Bee nunca había escrito, al menos que yo supiera. ¿Tío Bill?

No, era ciertamente una letra de mujer. ¿Por qué estaba allí… en aquel cuarto rosa? ¿Y quién se había olvidado de firmarlo, y por qué?

Respiré hondo y pasé la página. «¿Qué mal podía haber en seguir leyendo unos renglones?» Al comenzar el primer párrafo, ya no pude resistirme.

Nunca fue mi intención besar a Elliot. Las mujeres casadas no se comportan así, al menos no las casadas como yo. Pero había marea alta y soplaba una brisa fresca, y los brazos de Elliot envolvían mi cuerpo como un chal abrigado y me acariciaban donde no debían, y ya no pude seguir pensando en otra cosa. Era como antes.
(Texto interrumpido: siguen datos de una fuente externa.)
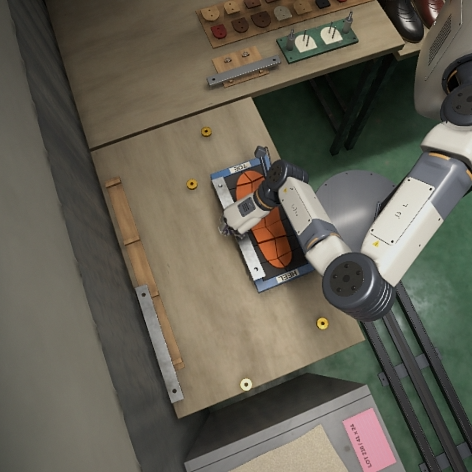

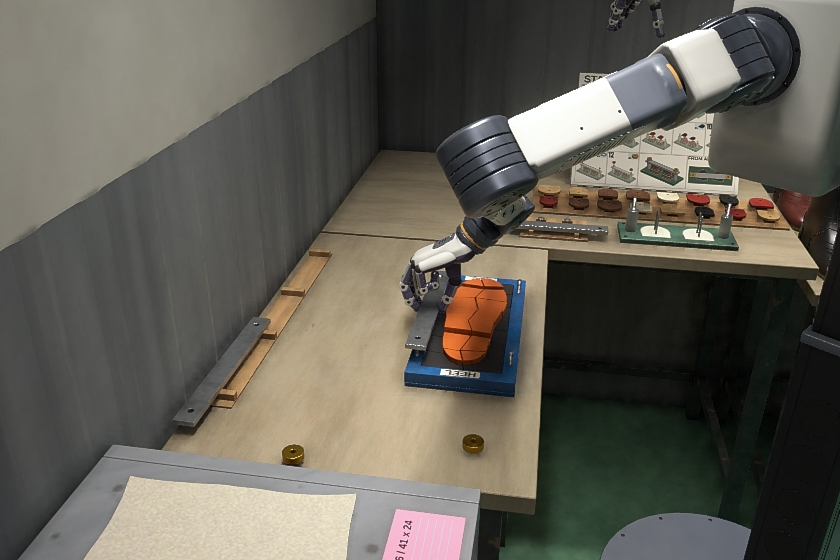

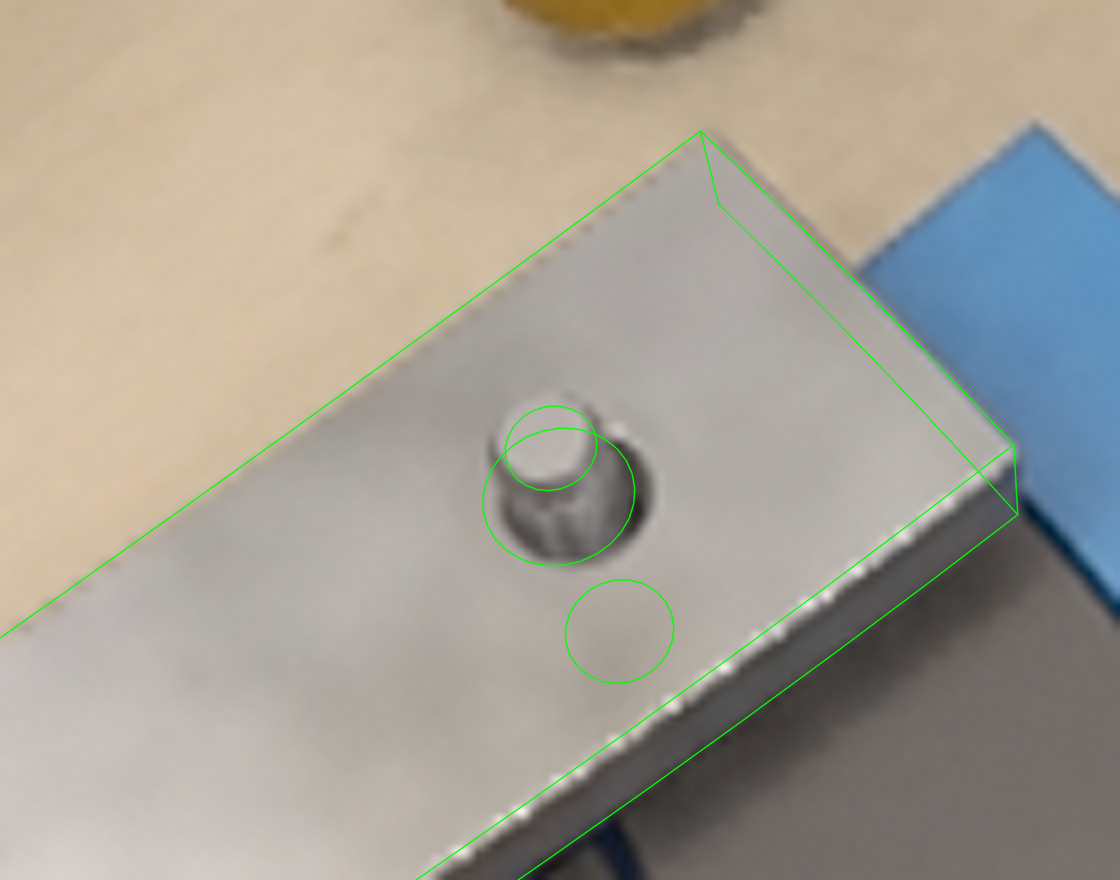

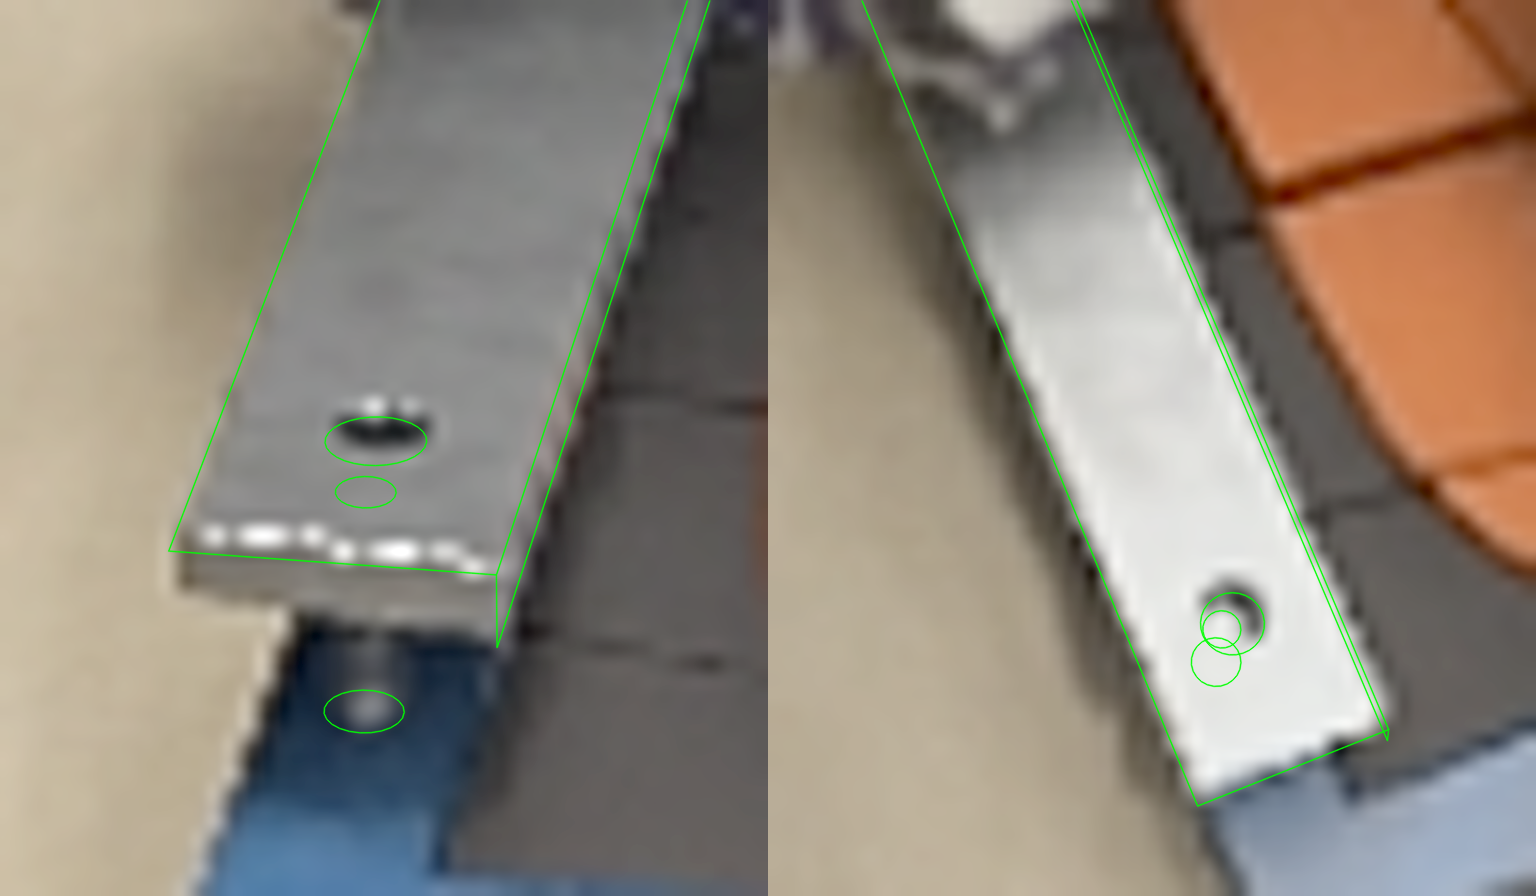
Y, a pesar de que yo estaba casada y que las circunstancias habían cambiado, mi corazón se las había arreglado para quedarse fijado en el tiempo —congelado, como si hubiera estado esperando aquel momento— el momento en que Elliot y yo pudimos volver a este lugar. Bobby nunca me abrazó así. O quizá sí, pero si lo hizo sus caricias no me provocaban esta especie de pasión, esta especie de fuego.

Y, sí, nunca me propuse besar a Elliot aquella fría noche de marzo y tampoco planifiqué las cosas inconfesables que sucedieron después, la cadena de hechos que serían mi perdición, nuestra perdición. Pero esta fue la cadena de hechos que empezó en el mes de marzo de 1943, hechos que cambiarían para siempre mi vida y las vidas de los que me rodeaban. Mi nombre es Esther y esta es mi historia.

Levanté la vista. «¿Esther? ¿Quién es Esther? ¿Acaso un pseudónimo? ¿Un personaje de ficción?» Oí que llamaban a la puerta e instintivamente tiré del edredón para esconder el cuaderno que estaba leyendo.

—¿Sí? —pregunté.

Bee abrió la puerta.

—No puedo dormir —dijo, restregándose los ojos—. ¿Por qué no salimos y vamos al mercado?

—Claro —dije, aunque en realidad lo que quería era quedarme y seguir leyendo.

—Cuando estés lista ven a encontrarme fuera, en la puerta principal —dijo, mirándome durante unos segundos, más de lo debido, antes de apartar los ojos.

Empezaba a tener la sensación de que la gente de la isla ocultaba un gran secreto, uno que nadie entre ellos tenía la menor intención de compartir conmigo.